Le forgeron a bien évalué les gains. Il a la main sur tout le métal en ville. Et le Couteau gagne plus qu'il ne l'a jamais fait dans sa vie.
Il retourne à Hanchot tous les quinze jours, comme aujourd'hui. Il ne marche que le tiers du chemin. Il connaît suffisamment de gens à présent, pour que son quotidien soit facilité, à bien des égards.
C'est dimanche, la veuve du Jean ne va pas à l'église. Le curé l'excuse, il vient la voir chaque fois qu'il descend à Hanchot.

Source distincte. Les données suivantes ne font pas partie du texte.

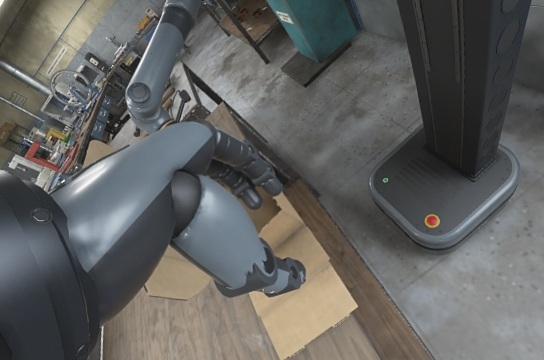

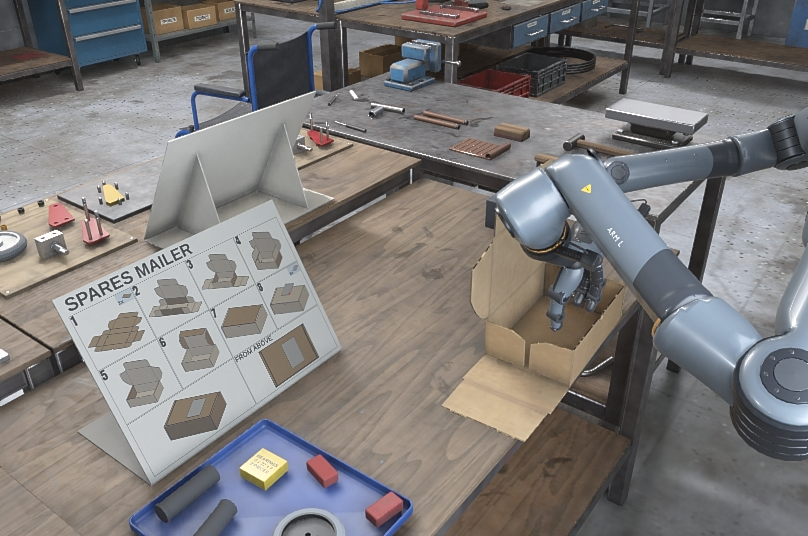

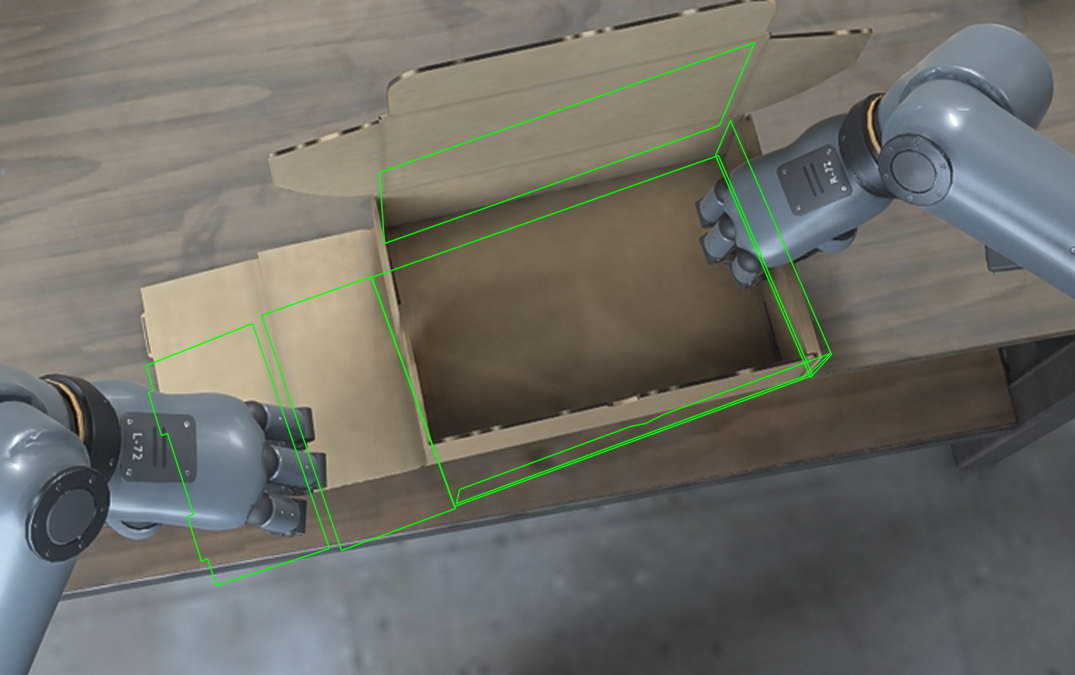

C'est un brave homme convaincu de la bonté de Dieu. Il a découvert la petite Louise deux jours après son installation. Fanchon lui a débité les sornettes du Couteau. Le curé n'a pas cherché plus loin mais ça le travaille que cette petite ne soit peut-être pas baptisée. Il en parle à chaque visite.
« Ben curé ! Elle est forcément baptisée ! Personne fait l'économie de sauver une âme !
— Fanchon chu sûr que Dieu a veillé, mais deux fois valent mieux qu'une !
— J'veux pas avoir affaire aux gens du village, sont pas tous mauvais mais quand même y'a des haineux !
— T'as pas l'choix Fanchon, te dois faire un peu d'commerce, te faut de quoi manger, pis elle est jolie cette petite, elle attir'ra des amitiés.
— Dans vot'e monde mon père ! Dans le mien, on n'aime point les étrangers qu'ils soient grands ou p'tits et on n'aime point les roux et on ne m'aime point… Alors un baptême c'est de la détestation organisée !
— Quand qu'c'est qui r'vient l'Couteau ?
— Y va pas tarder. C'est quinzaine… Y r'partira lundi.
— Et où c'est-y qui dort cette fois ? -Fanchon se fâche-
— Pas dans mon lit toujours !
— ...
— Chez l'Marineau comme d'habitude.
— T'ui diras au Romain qu'j'veux l'voir. »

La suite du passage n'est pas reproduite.